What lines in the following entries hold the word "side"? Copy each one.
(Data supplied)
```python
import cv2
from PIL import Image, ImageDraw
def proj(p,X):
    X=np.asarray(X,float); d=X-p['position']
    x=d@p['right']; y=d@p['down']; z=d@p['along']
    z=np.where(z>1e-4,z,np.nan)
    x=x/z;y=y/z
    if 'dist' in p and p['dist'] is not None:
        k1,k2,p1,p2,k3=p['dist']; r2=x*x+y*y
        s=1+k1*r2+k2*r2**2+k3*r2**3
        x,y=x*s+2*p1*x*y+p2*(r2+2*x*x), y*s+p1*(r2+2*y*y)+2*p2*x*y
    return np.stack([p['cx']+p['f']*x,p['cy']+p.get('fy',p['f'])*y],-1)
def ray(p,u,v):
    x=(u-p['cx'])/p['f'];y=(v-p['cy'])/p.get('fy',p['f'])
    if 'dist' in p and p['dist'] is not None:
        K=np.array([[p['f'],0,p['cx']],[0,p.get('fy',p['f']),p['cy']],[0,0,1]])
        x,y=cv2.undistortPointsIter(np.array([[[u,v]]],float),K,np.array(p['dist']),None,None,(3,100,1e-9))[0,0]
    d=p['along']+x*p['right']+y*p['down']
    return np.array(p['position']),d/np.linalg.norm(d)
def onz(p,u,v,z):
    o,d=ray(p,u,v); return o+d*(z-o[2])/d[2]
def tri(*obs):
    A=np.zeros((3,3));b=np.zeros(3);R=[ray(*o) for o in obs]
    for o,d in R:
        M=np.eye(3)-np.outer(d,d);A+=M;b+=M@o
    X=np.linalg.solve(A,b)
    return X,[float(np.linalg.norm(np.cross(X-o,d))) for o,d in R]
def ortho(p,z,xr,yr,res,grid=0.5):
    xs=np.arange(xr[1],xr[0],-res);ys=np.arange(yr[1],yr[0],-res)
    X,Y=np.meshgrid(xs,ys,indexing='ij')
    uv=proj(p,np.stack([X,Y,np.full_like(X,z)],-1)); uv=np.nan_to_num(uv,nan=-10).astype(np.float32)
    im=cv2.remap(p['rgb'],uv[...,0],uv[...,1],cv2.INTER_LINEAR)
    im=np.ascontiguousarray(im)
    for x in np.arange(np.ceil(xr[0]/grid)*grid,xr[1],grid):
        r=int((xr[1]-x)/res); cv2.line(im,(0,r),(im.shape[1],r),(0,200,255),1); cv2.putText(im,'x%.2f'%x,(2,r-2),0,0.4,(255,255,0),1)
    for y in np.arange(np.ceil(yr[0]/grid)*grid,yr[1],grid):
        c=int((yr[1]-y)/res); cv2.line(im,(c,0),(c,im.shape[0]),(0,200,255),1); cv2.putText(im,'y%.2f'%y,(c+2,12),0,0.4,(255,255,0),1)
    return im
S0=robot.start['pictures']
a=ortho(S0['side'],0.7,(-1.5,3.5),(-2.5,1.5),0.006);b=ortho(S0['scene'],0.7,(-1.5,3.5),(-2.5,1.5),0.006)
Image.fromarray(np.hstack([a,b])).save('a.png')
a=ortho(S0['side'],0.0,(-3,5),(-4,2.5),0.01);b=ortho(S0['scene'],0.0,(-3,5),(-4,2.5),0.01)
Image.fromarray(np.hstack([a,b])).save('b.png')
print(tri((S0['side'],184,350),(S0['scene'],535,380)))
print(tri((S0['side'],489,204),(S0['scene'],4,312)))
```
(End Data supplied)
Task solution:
a=ortho(S0['side'],0.7,(-1.5,3.5),(-2.5,1.5),0.006);b=ortho(S0['scene'],0.7,(-1.5,3.5),(-2.5,1.5),0.006)
a=ortho(S0['side'],0.0,(-3,5),(-4,2.5),0.01);b=ortho(S0['scene'],0.0,(-3,5),(-4,2.5),0.01)
print(tri((S0['side'],184,350),(S0['scene'],535,380)))
print(tri((S0['side'],489,204),(S0['scene'],4,312)))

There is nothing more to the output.